- French: Le Frère André
- Directed by: Jean-Claude Labrecque
- Written by: Guy Dufresne Pierre Valcour
- Produced by: Pierre Valcour
- Starring: Marc Legault Sylvie Ferlatte
- Cinematography: Michel Caron
- Edited by: André Corriveau
- Music by: Joël-Vincent Bienvenue
- Production company: Les Productions de la Montagne
- Distributed by: J.-A, Lapointe Films
- Release date: August 12, 1987;
- Running time: 87 minutes
- Country: Canada
- Language: French

= Brother André (film) =

1987 Canadian drama film

Brother André (Le Frère André) is a Canadian biographical drama film, directed by Jean-Claude Labrecque and released in 1987. The film centres on the life of André Bessette (Marc Legault), a Roman Catholic lay brother who was widely credited with many miraculous healings, centring in particular on his interaction with his niece Marie-Esther (Sylvie Ferlatte) following a Eucharistic Congress in 1910.

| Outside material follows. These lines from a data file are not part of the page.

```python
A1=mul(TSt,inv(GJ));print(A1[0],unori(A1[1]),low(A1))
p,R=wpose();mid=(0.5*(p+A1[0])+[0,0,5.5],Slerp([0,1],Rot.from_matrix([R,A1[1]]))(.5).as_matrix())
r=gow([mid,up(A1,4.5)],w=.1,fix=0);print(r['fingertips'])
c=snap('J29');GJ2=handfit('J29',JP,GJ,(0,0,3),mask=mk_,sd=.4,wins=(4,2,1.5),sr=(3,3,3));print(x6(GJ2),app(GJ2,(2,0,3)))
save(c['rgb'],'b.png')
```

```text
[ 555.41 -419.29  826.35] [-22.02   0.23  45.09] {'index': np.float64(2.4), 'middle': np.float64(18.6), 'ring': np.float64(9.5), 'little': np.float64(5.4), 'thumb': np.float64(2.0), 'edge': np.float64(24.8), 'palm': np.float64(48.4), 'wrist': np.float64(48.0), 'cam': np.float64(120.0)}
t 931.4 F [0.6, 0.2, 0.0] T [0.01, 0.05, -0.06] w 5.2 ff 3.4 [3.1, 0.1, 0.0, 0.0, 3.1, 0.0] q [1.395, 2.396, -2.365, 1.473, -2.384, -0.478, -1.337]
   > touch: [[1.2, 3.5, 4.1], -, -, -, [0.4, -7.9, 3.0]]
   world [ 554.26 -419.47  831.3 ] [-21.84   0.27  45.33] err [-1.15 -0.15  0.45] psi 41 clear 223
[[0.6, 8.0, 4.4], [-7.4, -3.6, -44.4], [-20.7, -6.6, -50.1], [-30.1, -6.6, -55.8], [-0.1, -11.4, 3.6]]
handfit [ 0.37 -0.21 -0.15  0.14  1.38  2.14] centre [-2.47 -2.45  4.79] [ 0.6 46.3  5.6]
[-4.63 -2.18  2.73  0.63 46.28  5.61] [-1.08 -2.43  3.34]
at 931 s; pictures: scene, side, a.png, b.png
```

The film's cast also includes Jean Coutu, Raymond Cloutier, André Cailloux, Michel Cailloux, René Caron, Guy Provost, Guy Thauvette, Linda Sorgini, Diane Lavallée, Jean-Pierre Bergeron and Guillaume Lemay-Thivierge.

The film received three Genie Award nominations at the 9th Genie Awards in 1988, for Best Art Direction/Production Design (Ronald Fauteux), Best Costume Design (Denis Sperdouklis) and Best Sound Editing (Diane Boucher, Marcel Pothier, Viateur Paiement, Jo Caron and Antoine Morin).